Agrício Crespo - É dificil separar a Otorrinolaringologia da Cirurgia de Cabeça e Pescoço, que nasceu da necessidade do tratamento cirúrgico dos tumores da via aerodigestiva superior. No Brasil, podemos traçar essa história com Jorge Fairbanks Barbosa, fundador da Sociedade Brasileira de Cirurgia de Cabeça e Pescoço, nos anos 60, um expoente na Otorrinolaringologia. Hoje, observamos que as duas especialidades caminham juntas, em todo o mundo. Na Europa, no Japão, nos EUA, quem faz a Cirurgia de Cabeça e Pescoço é o otorrinolaringologista; é uma área de atuação da ORL. No Brasil, a situação é um pouco diferente. Os otorrinolaringologistas se encantaram com o desenvolvimento da microcirurgia. A Cirurgia de Cabeça e Pescoço acabou proliferando na Cirurgia Geral e mesmo na Cirurgia Oncológica. Temos essa divisão no Brasil, mas em outros países predomina a união entre Cirurgia de Cabeça e Pescoço e ORL em uma única especialidade.
CD - Quais os limites de atuação entre duas áreas?
AC - As doenças não respeitam os limites impostos pelas especialidades médicas. No estatuto da SBORL observamos que as áreas de atuação da ORL incluem as doenças de ouvido, nariz e de toda a via aerodigestiva superior, bem como a Cirurgia de Cabeça e Pescoço, a Cirurgia de Base de Crânio, a Traumatologia Facial e a Cirurgia Buco maxilo facial. Eu diria que a atuação da ORL é ampla e compreende toda a região acima das clavículas, com exceção dos globos oculares e do sistema nervoso central. Em relação à Cirurgia de Cabeça e Pescoço, o campo de atuação é bem preciso. Está relacionado ao tratamento cirúrgico do câncer localizado nesta região do corpo. Mas, na prática, as coisas não funcionam bem assim. Hoje, há um interesse crescente, principalmente entre os mais jovens cirurgiões de atuar também em áreas da ORL, com ênfase na laringe, na cirurgia do nariz, na apnéia do sono, e em alguns setores da cirurgia bucomaxilo facial. O todo (otorrinolaringologia) está querendo resgatar sua parte (cirurgia de cabeça e pescoço). E a parte este querendo se reintegrar ao todo até por questões mercadológicas.
CD - AS duas Especialidades estão extremamente relacionadas?
AC - Sim, até porque são indivisíveis. As duas especialidades tratam do mesmo território anatômico e de doenças que, em determinado momento, se sobrepõem. Quando um paciente apresenta um tumor de cabeça ou de pescoço, a sintomatologia inicial se confunde com outras doenças benignas dos mesmos órgãos.
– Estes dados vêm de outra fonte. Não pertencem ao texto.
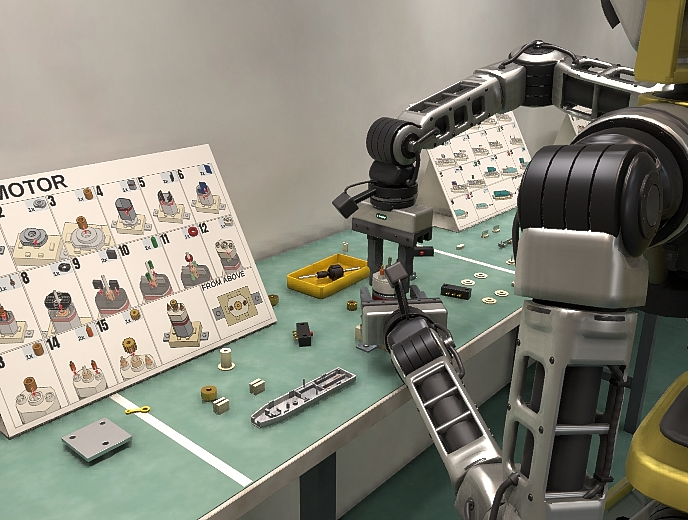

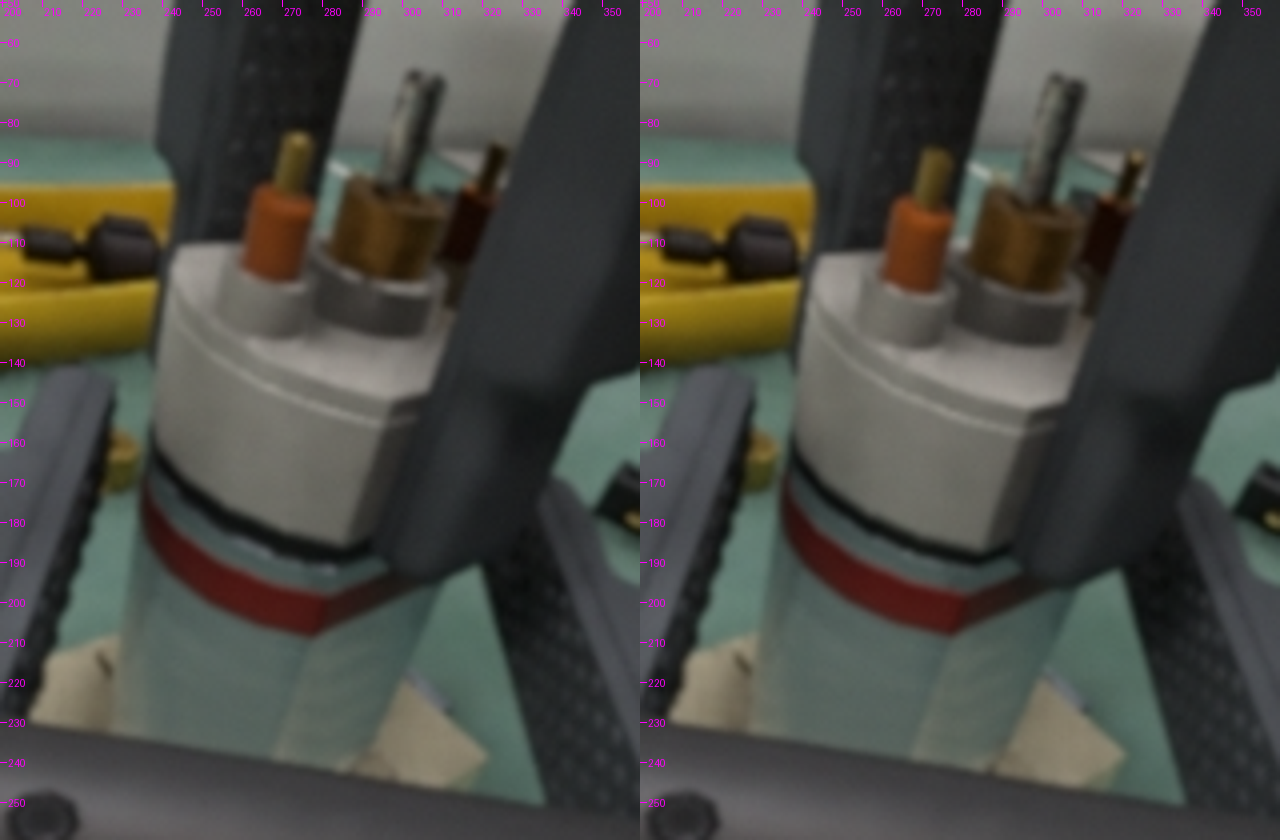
Por isso, o otorrinolaringologista necessita ser versado no diagnóstico diferencial entre os tumores e as lesões benignas. Sua responsabilidade torna se cada vez maior, agora que a maioria dos ORL têm acesso aos métodos de diagnósticos por endoscopia. Certamente caberá a eles o diagnóstico dos tumores da cabeça e pescoço. E todo o mundo sabe e reconhece que o primeiro médico a tratar um câncer é geralmente o maior responsável pela boa ou má condução do caso. É muito difícil separar as duas áreas. Agora, como especialidades legalmente constituídas, diante da AMB, temos que reconhecer hoje duas especialidades distintas e autônomas, e que devem ser assim respeitadas.
CD - As duas áreas podem tratar do mesmo assunto?
AC - A Cirurgia de Cabeça e Pescoço é parte da ORL. Não acredito que as duas áreas possam fazer tudo. É preciso ter formação para isso. O otorrinolaringologista está legalmente habilitado e amparado por sua sociedade para realizar cirurgias de cabeça e pescoço. Mas, não deve fazê lo se não possuir um treinamento adequado para tal. O cirurgião de cabeça e pescoço também não deve interferir em áreas específicas da ORL como a microcirurgia otológica e a de laringe, por exemplo, se também não passar por um processo de formação específica nas áreas. Seria ideal que a formação destes profissionais fosse única e conjunta porque falta ao ORL um treinamento em cirurgias de maior porte, principalmente em pré e pós operatório, e em como lidar com complicações decorrentes destas cirurgias. Por outro lado, percebemos que falta ao cirurgião de cabeça e pescoço uma propedêutica mais adequada e apurada em relação ao diagnóstico diferencial com as lesões benignas.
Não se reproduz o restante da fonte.